Three-Dimensional Electron Microscopy of Chiral Nanoparticles: From Imaging to Measuring

Abstract

The increasing interest in plasmonic nanoparticles with intrinsic chirality, i.e., reduced symmetry and strong optical activity, calls for characterization beyond qualitative imaging. In this context, three-dimensional electron microscopy (3D EM), which provides images containing information on the particles' surface and may even retrieve the explicit 3D shapes, is seeing exciting developments and applications. In this Mini-Review, we focus on scanning electron microscopy (SEM), electron tomography, and secondary electron electron-beam-induced current (SEEBIC). We highlight the recent advances in these 3D EM techniques and the analysis of their data that relate to chiral metallic nanoparticles.
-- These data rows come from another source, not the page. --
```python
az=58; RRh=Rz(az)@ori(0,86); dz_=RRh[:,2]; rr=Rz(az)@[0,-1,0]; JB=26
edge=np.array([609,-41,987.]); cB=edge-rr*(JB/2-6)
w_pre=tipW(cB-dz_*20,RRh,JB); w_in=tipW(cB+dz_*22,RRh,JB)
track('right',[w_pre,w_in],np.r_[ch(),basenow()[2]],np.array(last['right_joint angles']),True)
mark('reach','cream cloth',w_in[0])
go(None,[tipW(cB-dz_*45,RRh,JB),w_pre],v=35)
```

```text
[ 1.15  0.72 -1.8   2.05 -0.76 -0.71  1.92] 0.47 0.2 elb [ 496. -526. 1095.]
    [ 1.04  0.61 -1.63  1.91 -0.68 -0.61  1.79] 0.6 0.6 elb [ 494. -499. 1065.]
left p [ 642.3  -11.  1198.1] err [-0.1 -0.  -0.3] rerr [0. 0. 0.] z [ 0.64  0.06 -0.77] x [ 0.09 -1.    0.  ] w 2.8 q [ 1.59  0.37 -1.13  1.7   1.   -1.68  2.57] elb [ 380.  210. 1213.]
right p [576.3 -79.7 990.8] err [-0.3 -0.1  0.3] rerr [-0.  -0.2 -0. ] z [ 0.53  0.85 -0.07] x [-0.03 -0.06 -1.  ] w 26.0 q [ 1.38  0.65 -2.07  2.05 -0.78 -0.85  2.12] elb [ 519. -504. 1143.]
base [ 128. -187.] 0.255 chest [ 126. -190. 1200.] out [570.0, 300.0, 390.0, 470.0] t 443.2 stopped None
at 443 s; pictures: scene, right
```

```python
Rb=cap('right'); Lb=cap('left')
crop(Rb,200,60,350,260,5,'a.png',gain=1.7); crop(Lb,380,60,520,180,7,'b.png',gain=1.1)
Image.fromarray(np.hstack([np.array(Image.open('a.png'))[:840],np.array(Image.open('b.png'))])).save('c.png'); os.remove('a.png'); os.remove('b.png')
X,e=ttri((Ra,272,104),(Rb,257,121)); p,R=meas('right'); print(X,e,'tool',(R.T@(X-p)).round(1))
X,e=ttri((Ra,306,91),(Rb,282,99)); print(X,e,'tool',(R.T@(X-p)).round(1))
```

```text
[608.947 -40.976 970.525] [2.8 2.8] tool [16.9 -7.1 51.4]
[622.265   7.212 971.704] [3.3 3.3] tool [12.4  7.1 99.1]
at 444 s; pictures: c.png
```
The study of shape-property relationships, in particular by quantitatively analyzing geometric chirality and informing electromagnetic simulations, is covered. New ways in which 3D characterization is revealing the growth pathways of the nanoparticles are also presented. Finally, we provide an outlook on future opportunities for 3D EM to further guide the understanding and development of (chiral) nanoparticles.

Keywords: Electron tomography; chirality; plasmonic nanoparticles; secondary electron imaging; three-dimensional microscopy.